Heat Pumps Can Decrease Emissions to Help Reach Net Zero
Jul 25, 2022
Currently, many home heating systems aren’t particularly environmentally friendly. They use gas, electricity, or oil to heat homes. Electricity, for example, often runs on coal or other fossil fuels. However, new technologies are being developed that can help make HVAC systems more environmentally friendly.
HVAC Reliance on Fossil Fuels in the US
In 2018, half of American households used natural gas for heating during the winter, while forty percent used electricity and the last ten percent was split evenly between oil and propane, according to the Office of Energy and Carbon Management. Those who use electricity for their heating needs are indirectly using natural gas because 99% of power plants use natural gas to generate electricity, per the U.S. Energy Information Administration. Natural gases, coal, and oil are non-renewable resources and even if concerns about the environment weren’t an issue, eventually new sources of energy will need to be used as these resources run out.
Heat Pumps Don’t Rely on Carbon
In order to combat the reliance on finite resources as well as make heating more environmentally friendly, researchers are looking into ways that homes can decarbonize their heating systems. Heat pumps can help homes reduce their carbon footprint and move towards net zero emissions.

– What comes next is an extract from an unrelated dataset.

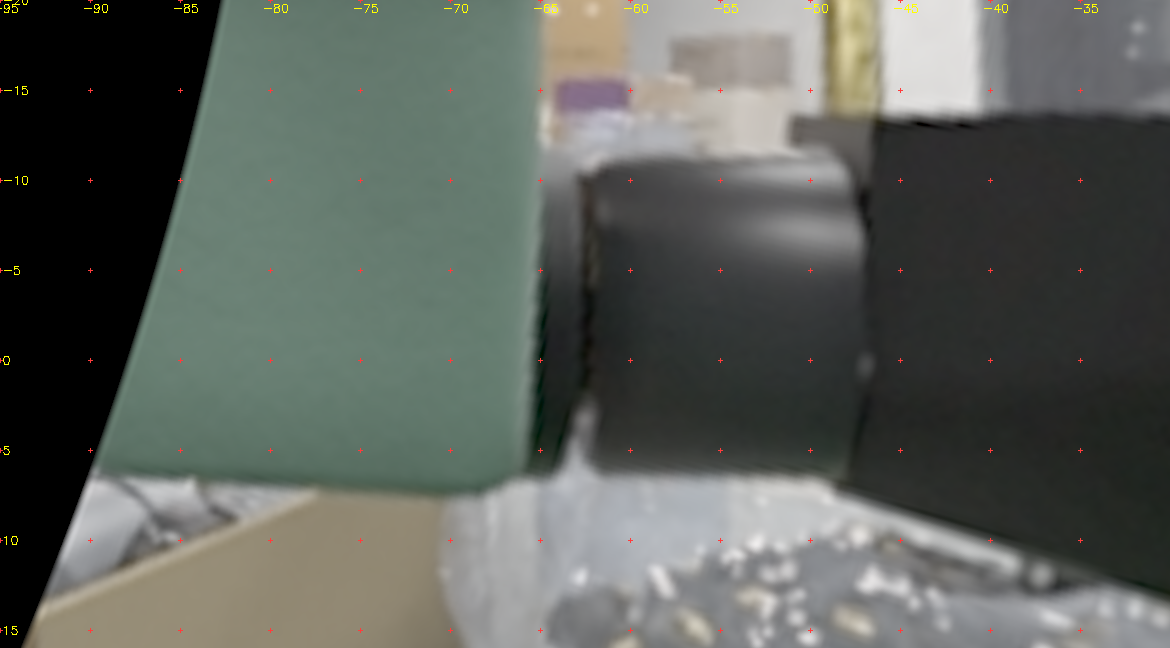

How Does a Heat Pump Work?
A heat pump works by pumping heat into a house during the winter months and out of the home in the summer. Heat pumps can either source heat from the ground or the air. Ground-source heat pumps are generally less expensive while still reducing carbon emissions.
Ground-Source Heat Pump
A ground-source heat pump is also known as a geothermal heat pump. It transfers heat both out of and into the ground as needed to regulate the temperature inside a building. This type of heat pump typically works with a series of geothermal pipes laid into the ground outside the building.
Air-Source Heat Pump
Air-source heat pumps work similarly to ground-source heat pumps except that instead of pumping heat into or pulling heat out of the ground, the heat pump transfers heat to and from the air instead.

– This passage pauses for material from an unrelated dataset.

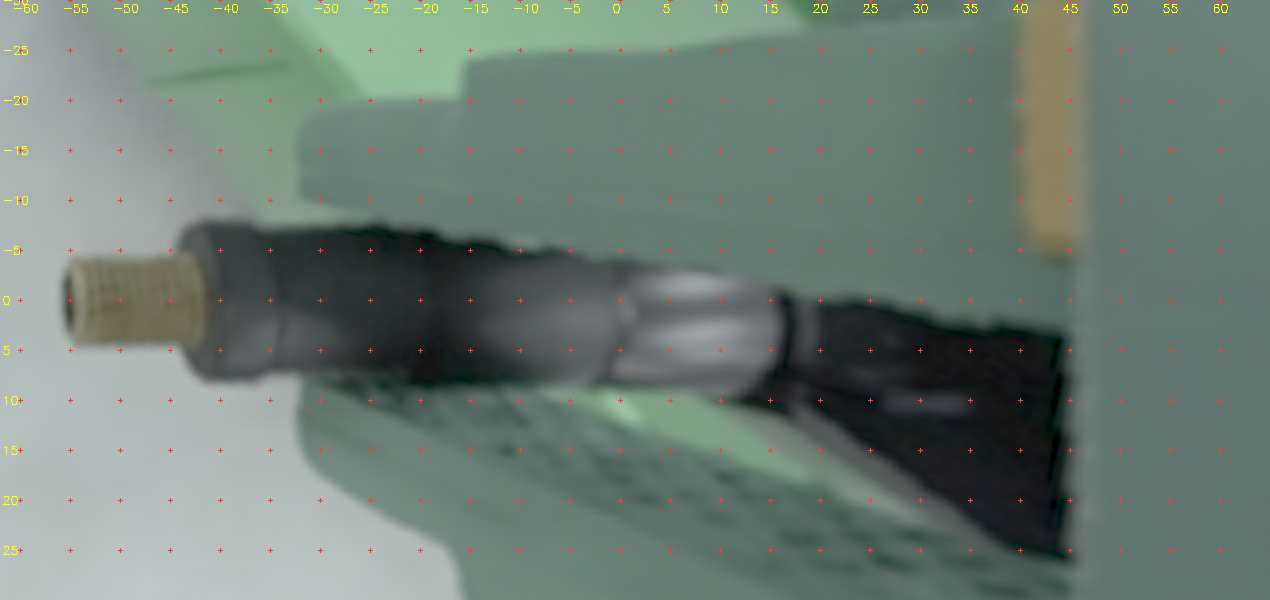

How Does a Heat Pump Reduce Emissions?
Heat pumps themselves use electricity to run instead of directly consuming natural gas, oil, or coal. This can help to reduce emissions, especially if the power plant the pump draws electricity from uses a more sustainable source of energy. Even if the electrical grid runs off of non-sustainable energy sources, heat pumps tend to reduce the amount of electricity needed to heat or cool a home.
Where Are Heat Pumps Most Effective at Reducing Emissions?
In the United States, many electrical power stations still use non-renewable energy. Countries that already power their electrical grids with more renewable sources of energy may see more immediate emissions reductions from using heat pumps. In the United States, installing heat pumps could reduce emissions in tandem with moving towards more sustainable sources of electrical energy.
Do Heat Pumps Save Homeowners Money?
On top of the potential environmental benefits, heat pumps can save homeowners money on their energy bills. Homeowners could save up to 70% on their cooling and heating bills, depending on where they live, how much their energy bills cost before, and what type of heating and cooling system they used previously. For some homeowners, this could be as much as $1200 per year.
How Does Location Impact Heat Pump Effectiveness?
Heat pumps work best in warmer climates. In colder areas, a heat pump may not be enough to fully heat a home on its own and might need to be combined with another source of heat. In warmer locations like Florida, for example, a heat pump could supply sufficient heating for the winter because temperatures aren’t likely to drop below zero.
Can Heat Pumps Be Used With Commercial Buildings?
Heat pumps aren’t just for residential homes. Commercial buildings can also use heat pumps to reduce energy bills and to reduce carbon emissions. Both air-source and ground-source heat pumps are popular options for commercial buildings.